More than anything else, the pandemic has shown that in times of crisis there are clear winners and losers. But nowhere has the financial future seemed so uncertain as in Canada’s cities. “Municipalities are on the front line when it comes to responding to this virus, and it’s had an impact on their bottom lines,” says Enid Slack, director of the Institute on Municipal Finance and Governance at the University of Toronto. Slack explains that municipalities have been hit by both an increase in expenditures—including public health, shelters, child care and IT costs—and a decrease in revenues from deferred property taxes without penalties and a decline in user fees. Complicating the situation is the fact that municipalities aren’t allowed to budget for operating deficits.

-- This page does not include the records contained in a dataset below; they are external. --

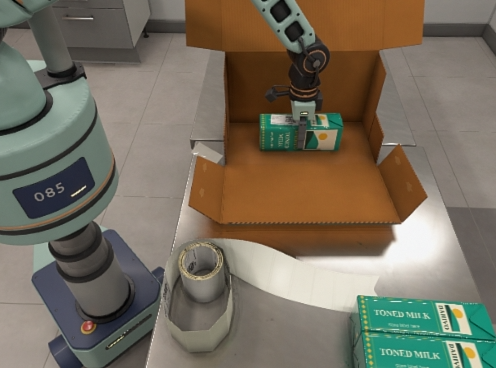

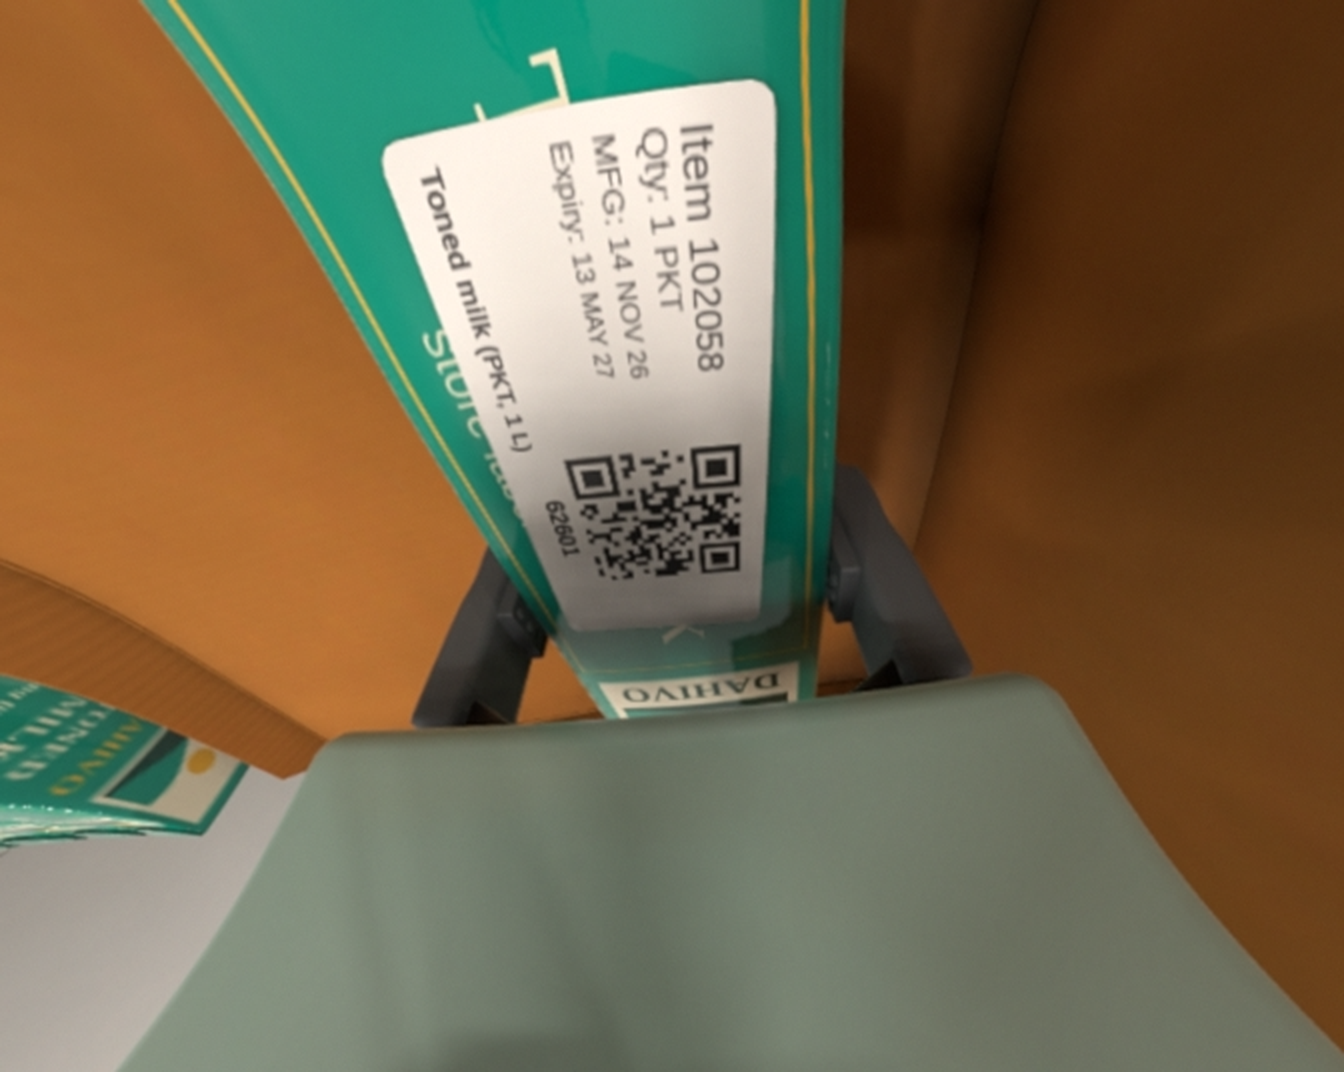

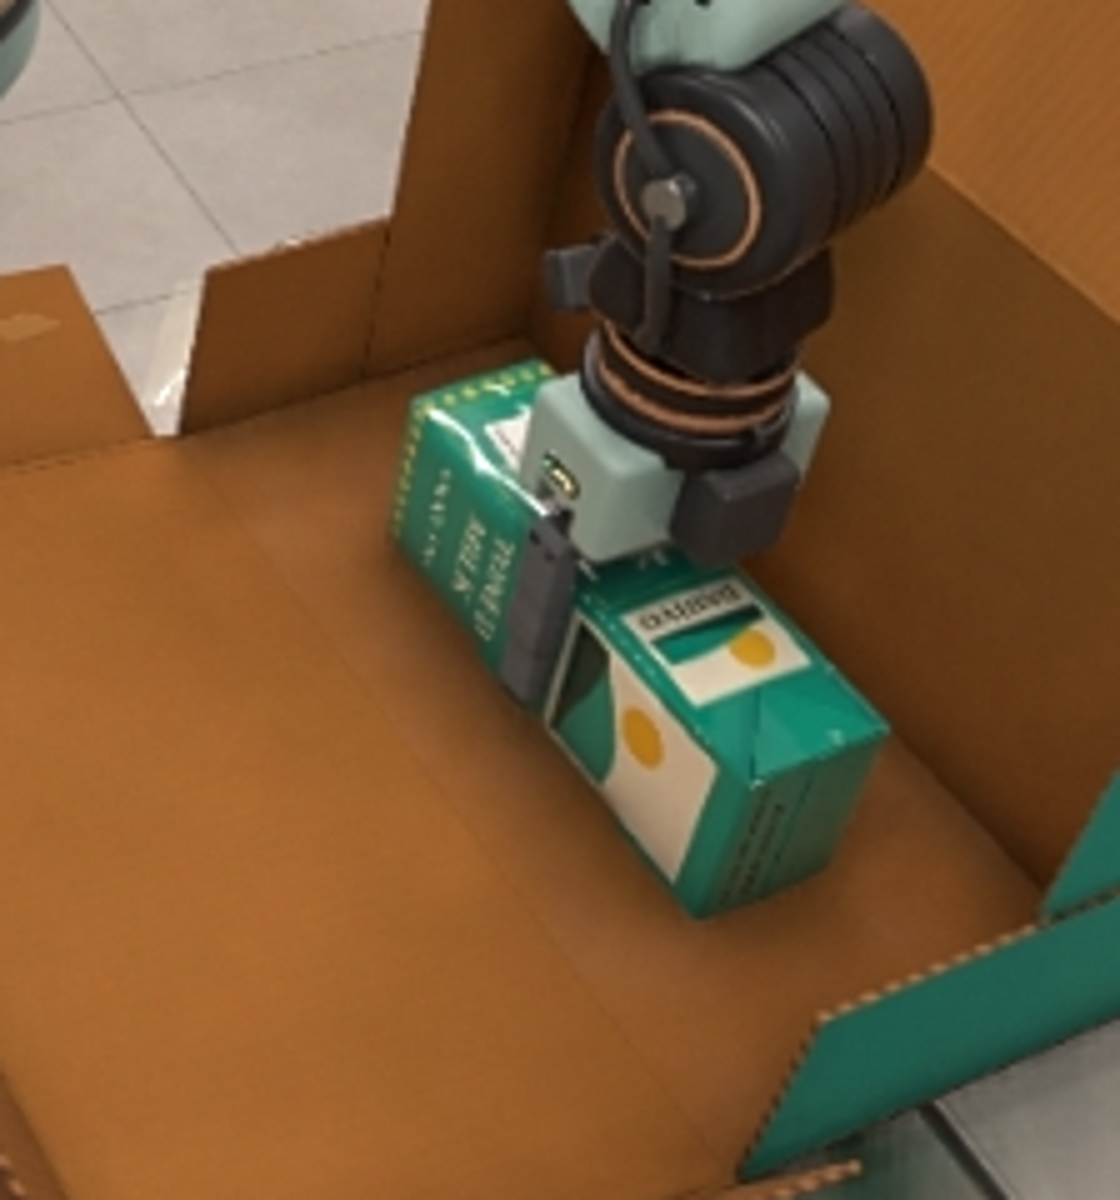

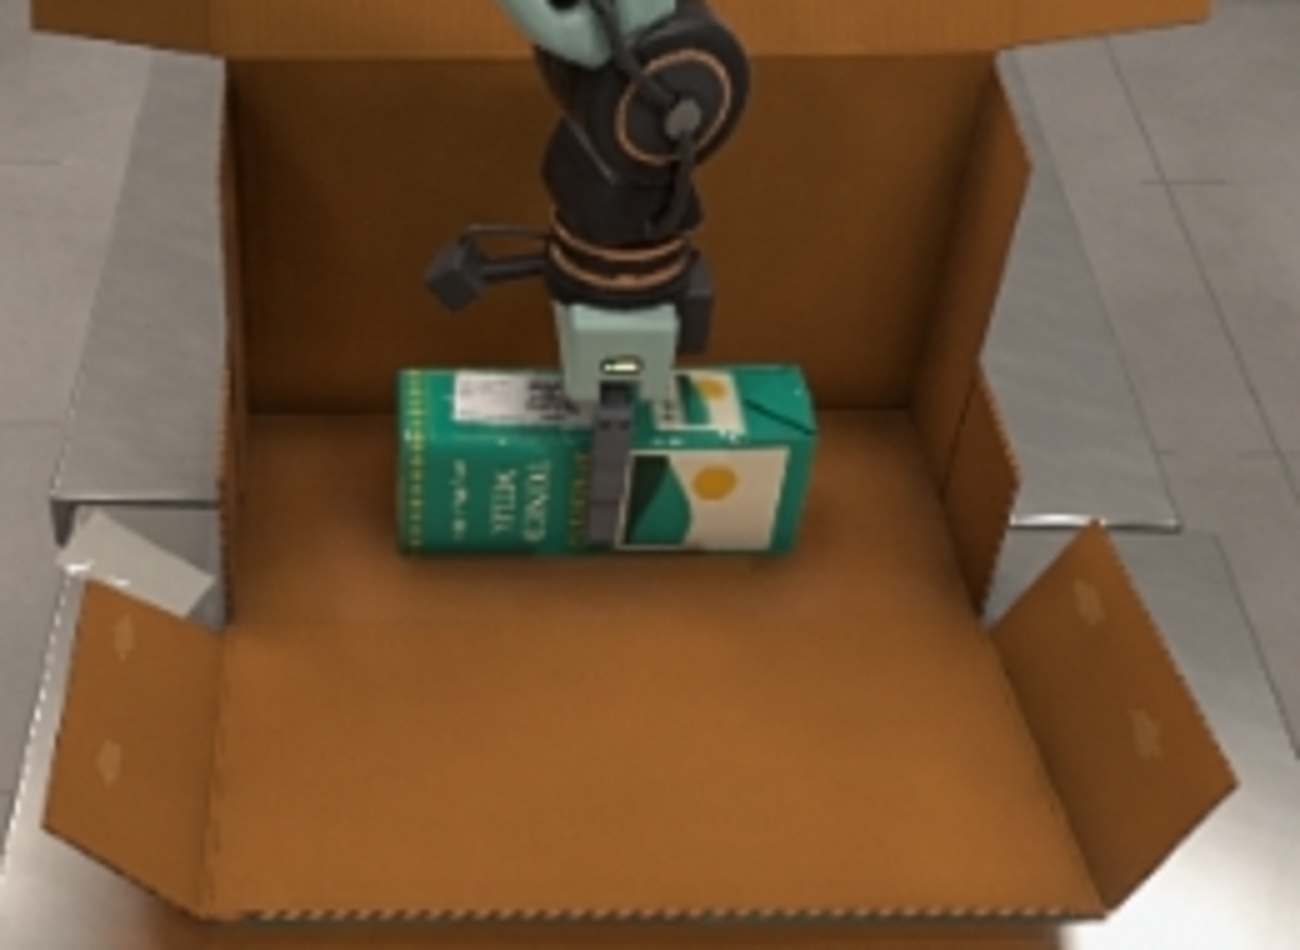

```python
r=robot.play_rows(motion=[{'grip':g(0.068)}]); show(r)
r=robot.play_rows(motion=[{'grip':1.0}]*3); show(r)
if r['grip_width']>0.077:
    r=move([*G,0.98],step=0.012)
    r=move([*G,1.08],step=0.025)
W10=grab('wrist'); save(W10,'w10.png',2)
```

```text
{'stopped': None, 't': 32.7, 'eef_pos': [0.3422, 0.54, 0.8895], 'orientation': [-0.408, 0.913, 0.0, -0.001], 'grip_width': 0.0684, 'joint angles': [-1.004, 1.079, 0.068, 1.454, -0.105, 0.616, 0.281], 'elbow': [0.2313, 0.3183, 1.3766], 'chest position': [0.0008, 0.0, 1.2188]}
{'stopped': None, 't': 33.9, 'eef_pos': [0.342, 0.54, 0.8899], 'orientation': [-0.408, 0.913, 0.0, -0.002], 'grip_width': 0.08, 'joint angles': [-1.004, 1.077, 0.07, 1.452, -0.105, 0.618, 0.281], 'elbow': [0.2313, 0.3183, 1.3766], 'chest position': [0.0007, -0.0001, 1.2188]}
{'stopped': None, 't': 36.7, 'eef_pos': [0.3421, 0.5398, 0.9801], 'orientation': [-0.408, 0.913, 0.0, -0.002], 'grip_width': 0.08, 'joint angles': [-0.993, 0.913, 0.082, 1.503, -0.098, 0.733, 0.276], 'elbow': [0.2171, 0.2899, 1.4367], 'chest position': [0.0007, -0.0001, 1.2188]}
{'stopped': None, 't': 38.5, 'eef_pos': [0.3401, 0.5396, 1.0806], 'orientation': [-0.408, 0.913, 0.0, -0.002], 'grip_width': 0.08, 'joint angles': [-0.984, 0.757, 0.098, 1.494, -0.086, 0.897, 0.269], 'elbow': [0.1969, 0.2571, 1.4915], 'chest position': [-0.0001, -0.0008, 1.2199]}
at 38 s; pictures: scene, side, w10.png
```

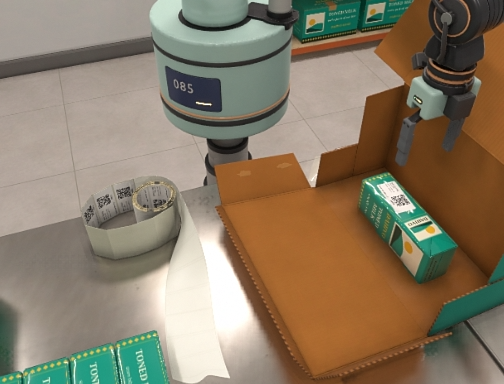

This uncertainty means provinces and cities will have to come up with a new funding agreement that is more sustainable. “In the longer term . . . we have to consider who does what and how we pay for it,” says Slack. A major problem she highlights is that the federal government has the most ability to raise revenue, but provinces and municipalities have the most spending responsibilities. “If we’re delivering . . . social services and social housing, is the property tax the best way to pay for that? Most people would say no,” Slack insists. “They would say, if you’re redistributing income, the income tax is a better way to do that.” To solve this problem, Slack posits two alternatives: maintaining these services at the municipal level and giving municipalities access to income tax revenues, or moving those services up to the provincial level where there are income taxes.
The pandemic has shown just how fragile the Canadian economy is to major shocks—and the cascading impacts on our governments’ revenues. “There are cracks in our fiscal system in Canada,” says Slack. If governments across the country have any hope of being re-elected after a treacherous pandemic second wave, they will have to take bold steps to act on them.